It -- it seems to me where the ambiguity is precisely is that none of us doubts, I don't think, that what Congress is after with this extra two-year mandatory is identity theft.
And where the argument lies is between, did Congress do this by punishing people only who intend to engage in identity theft or people who, while not intending to do so, have that effect?
That's the issue.
Mr. Heytens: --I think that is the effect.
Justice Breyer: And I don't think I can resolve that one way or the other from anything you have said.
It's rather hard to say.
So, therefore, suppose I use the rule of lenity this way, which I am trying out, I'm not buying it: In the case of mandatory-minimum sentences, there is a particularly strong argument for a rule of lenity with bite.
And that is because mandatory minimums, given the human condition, inevitably throw some people into the box who shouldn't be there.
And if this person should be there and we put him outside, the judge could give him the same sentence anyway.
So the harm by mistakenly throwing a person outside the box through the rule of lenity to the government is small.
The harm to the individual by wrongly throwing him into the box is great.
The rule of lenity is, therefore, limited to a very small subset of cases where it has particular force, but this is one of them.

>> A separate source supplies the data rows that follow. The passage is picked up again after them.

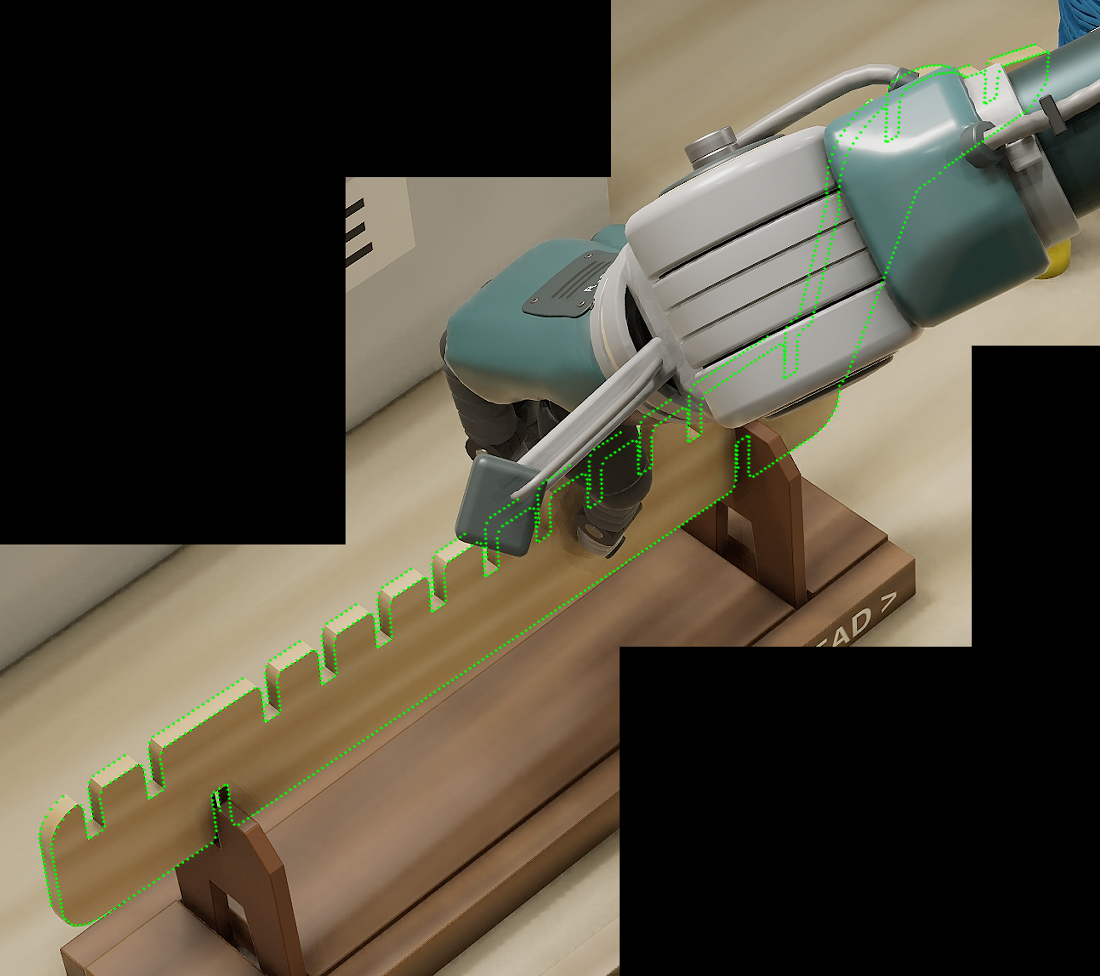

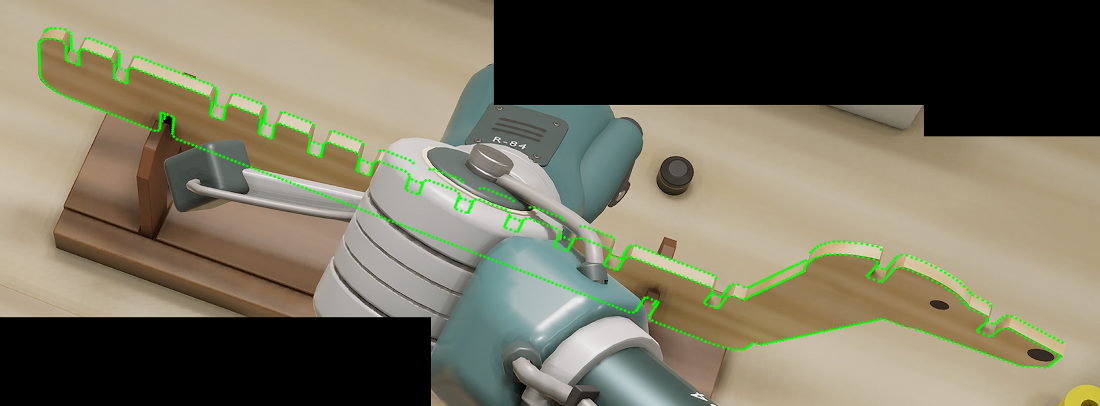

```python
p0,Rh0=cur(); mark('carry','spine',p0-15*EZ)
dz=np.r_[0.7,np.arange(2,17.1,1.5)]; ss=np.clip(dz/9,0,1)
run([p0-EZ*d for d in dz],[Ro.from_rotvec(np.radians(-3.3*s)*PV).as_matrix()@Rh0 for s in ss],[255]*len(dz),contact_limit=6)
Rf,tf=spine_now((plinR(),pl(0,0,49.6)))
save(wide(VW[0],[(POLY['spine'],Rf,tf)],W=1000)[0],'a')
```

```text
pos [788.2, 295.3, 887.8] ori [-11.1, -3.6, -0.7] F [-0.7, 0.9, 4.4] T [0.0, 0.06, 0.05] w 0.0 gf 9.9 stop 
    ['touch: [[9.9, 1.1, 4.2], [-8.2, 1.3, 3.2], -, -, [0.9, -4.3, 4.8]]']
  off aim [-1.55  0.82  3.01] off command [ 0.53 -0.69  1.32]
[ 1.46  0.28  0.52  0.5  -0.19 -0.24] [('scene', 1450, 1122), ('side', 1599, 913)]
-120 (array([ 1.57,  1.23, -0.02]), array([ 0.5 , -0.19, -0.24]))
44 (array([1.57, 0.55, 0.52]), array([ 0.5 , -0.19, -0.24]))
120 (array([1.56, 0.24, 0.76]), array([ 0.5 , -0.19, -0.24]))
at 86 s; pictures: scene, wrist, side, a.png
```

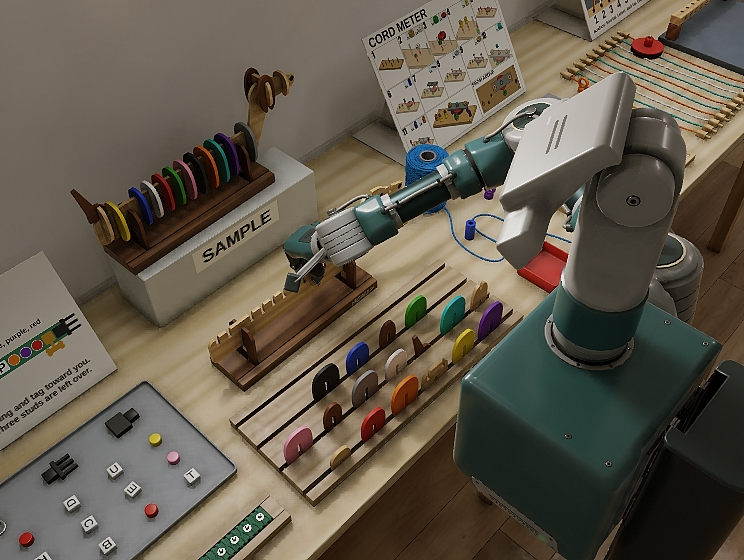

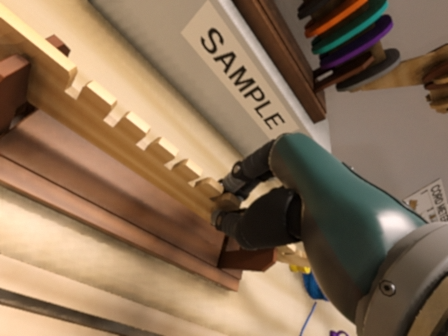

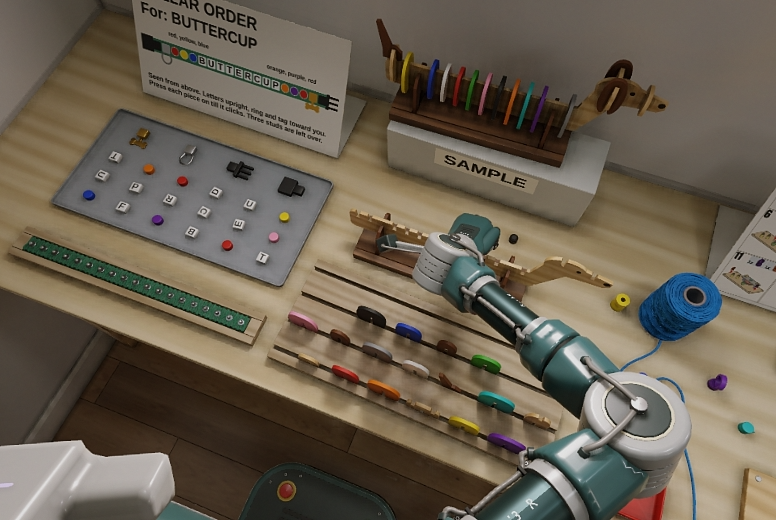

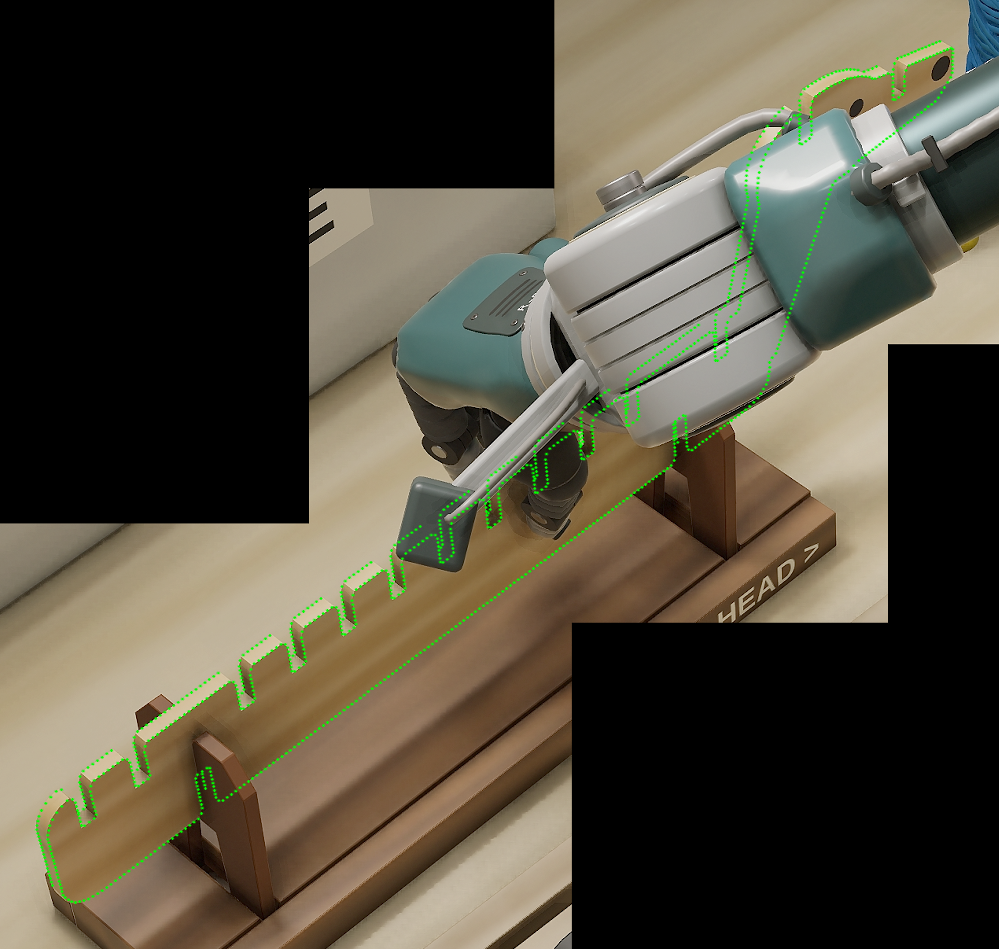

Mr. Heytens: Justice Breyer, I -- I guess what I would say first and foremost is I -- I think that would be a fairly significant reconceptualization of the purpose of the rule of lenity--
Justice Breyer: That's why I raised it.
Mr. Heytens: --Right.
The Court -- if I could just explain why I think that--
Justice Scalia: You'd have to rename it the rule of, you know, who gets hurt the most or something.
Mr. Heytens: --The rule of mandatory minimums--
Justice Scalia: Not lenity.
Mr. Heytens: --The Court has said over and over again that the two purposes of the rule of lenity are providing fair warning to people before their conduct subjects them to criminal punishment and to demonstrate a proper respect for the lawmaking powers of Congress.
I don't think the fact that a statute imposes a mandatory minimum triggers either one of those concerns in and of itself.
Justice Ginsburg: But what about the -- the even division -- I think it's an even division, 3/3 -- is it a 3/3 split?
And if you wanted one indication that this statute is indeed grievously ambiguous, is that that good minds have reached opposite conclusions with well-reasoned decisions on both sides.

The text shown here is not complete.